Chroniques

Nommer ses ennemis

À livre ouvert

Le 6 août 2018, alors qu’une canicule écrase l’hémisphère nord, marquant les corps comme les esprits, paraît une contribution dont le contenu vient déplacer la ligne de front des études sur le changement climatique1Cf. Will Steffen et al, «Trajectories of the Earth System in the Anthropocene», PNAS, 6 août 2018.. Alors que jusqu’alors l’objectif des 2 degrés Celsius faisait consensus, on apprend que cette marque n’est plus tant synonyme de solution (précaire) que de basculement possible dans un nouveau régime climatique, celui dit de l’étuve (hot-house), avec son cortège de degrés supplémentaires. Voici à n’en pas douter le genre d’articles qui, couplé à l’inaction politique et à des conditions météorologiques extrêmes, est capable de chauffer à blanc n’importe quel militant-e du climat.

L’effet ne va pas tarder à se faire sentir.

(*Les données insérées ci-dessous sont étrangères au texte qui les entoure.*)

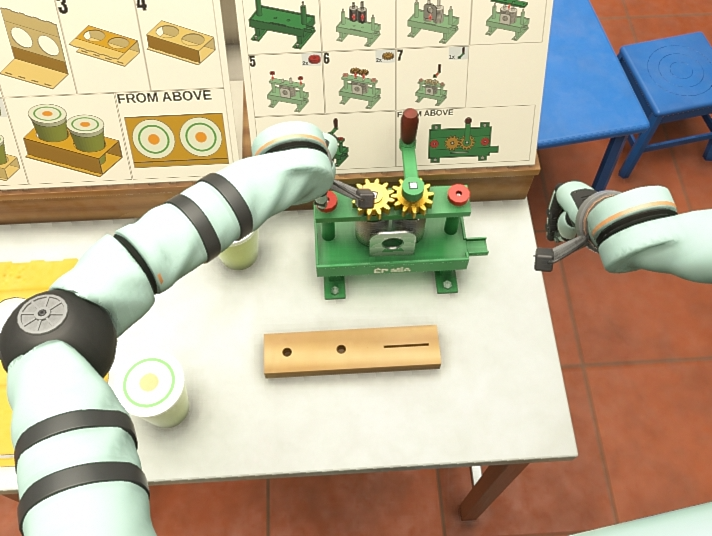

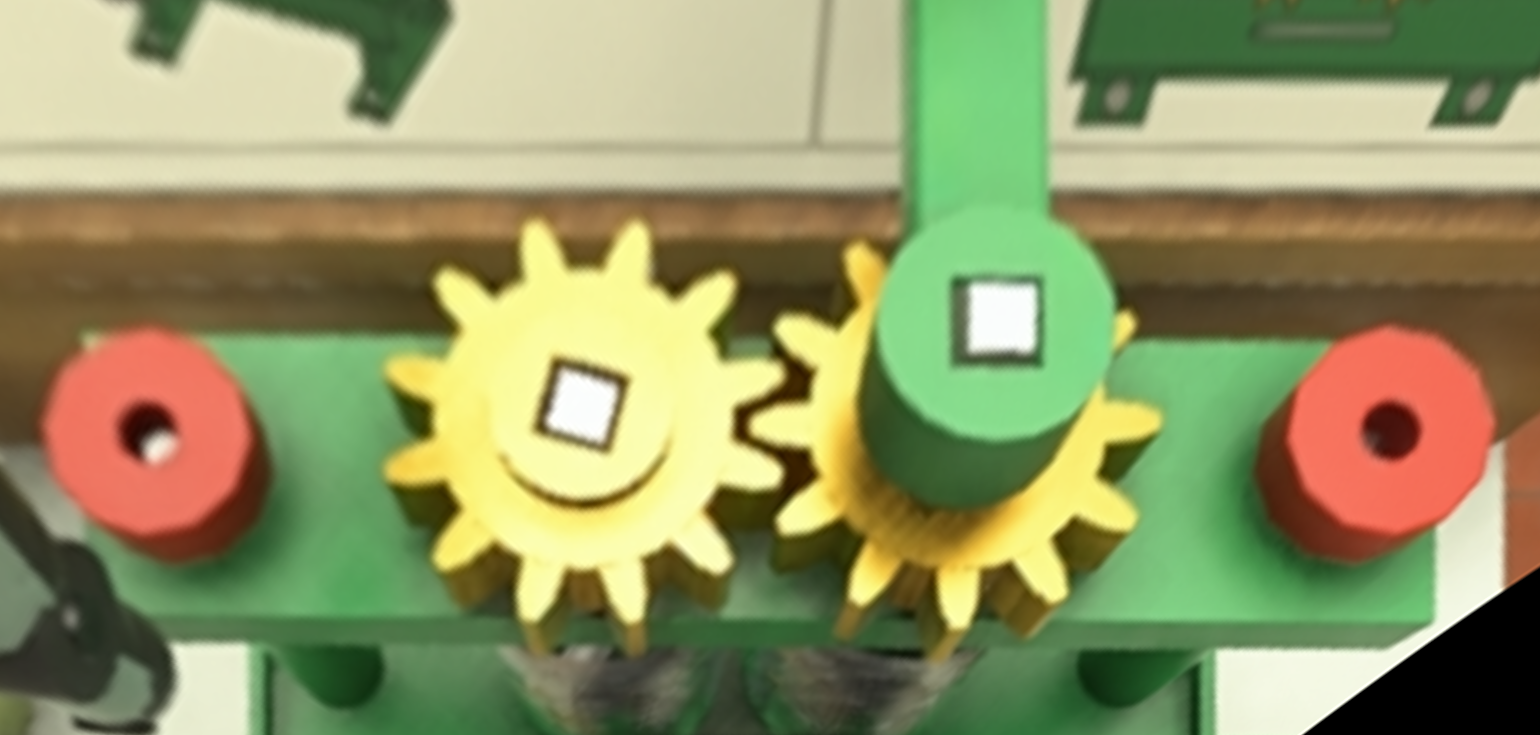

Vers la fin de l’été, un mouvement climatique d’une ampleur inédite se propage dans toute l’Europe. En France, une marche pour le climat draine des dizaines de milliers de personnes tandis qu’en Suède une élève de 15 ans enfourche son vélo jusqu’au Parlement et se met en grève, initiant un mouvement qui essaimera à travers le monde. Enfin, quelques semaines plus tard c’est au tour d’Extinction Rebellion (XR) d’entrer en action à Londres.

Manifestation, grèves, désobéissance civile, le registre s’étoffe et monte en puissance, tandis que le nombre de militant-e-s prend l’ascenseur, comme le remarque Andreas Malm dans son livre Comment saboter un pipeline2Andreas Malm, Comment saboter un pipeline, La fabrique éditions, Paris, juin 2020, 216 p..

Portant la double casquette – plutôt rare aujourd’hui – d’activiste et d’universitaire, il est bien placé pour prendre la mesure du phénomène. Malm n’a d’ailleurs pas hésité à s’engager dans des actions directes, y compris avec XR. Toutefois la stratégie de cette organisation le questionne: pourquoi ériger en dogme la non-violence absolue et par là s’interdire toute action s’en prenant physiquement aux «choses qui consument la planète», SUVs et pipelines en tête? Du côté de XR, la réponse est pourtant claire: rien n’est plus efficace que la désobéissance civile non-violente pour provoquer un changement des opinions et pousser les politiques à l’action. L’histoire est là pour le prouver et sur ce sujet il y a toute raison de croire sur parole Roger Hallam, cofondateur de XR et chercheur sur la désobéissance civile à l’université anglaise de King’s College. Les militants de XR en connaissent par coeur les principaux jalons: mouvement abolitionniste, suffragettes, indépendance de l’Inde, mouvement des droits civiques, lutte contre l’apartheid, tous ont obtenu des résultats à la faveur du respect des règles du pacifisme stratégique. Tous savaient que l’emploi de la violence «les éloigne systématiquement de leur objectif».

Le premier et principal intérêt du livre de Malm est de s’attaquer à ce canon et de mettre à mal cette histoire bien trop lisse et lacunaire. L’auteur s’y emploie de façon convaincante, détaillant chaque cas et montrant que si une règle prévaut c’est plutôt la suivante: la désobéissance civile non violente est avant tout une tactique dont on réévalue régulièrement l’efficacité, et qu’ensuite elle peut aller de pair avec des actions plus radicales.

Le cas des suffragettes est tout à fait instructif. Tout l’éventail des actions militantes y passe: manifestations, grèves de la faim, mais aussi bris de vitres, boites à lettres incendiées. Et quand l’espoir d’obtenir le droit de vote est douché une fois de plus, comme en 1913, on n’hésite pas à passer au stade supérieur. Cette fois on incendie villas, pavillons de thé, bureaux de poste… le tout, notons-le bien, sans faire une seule victime.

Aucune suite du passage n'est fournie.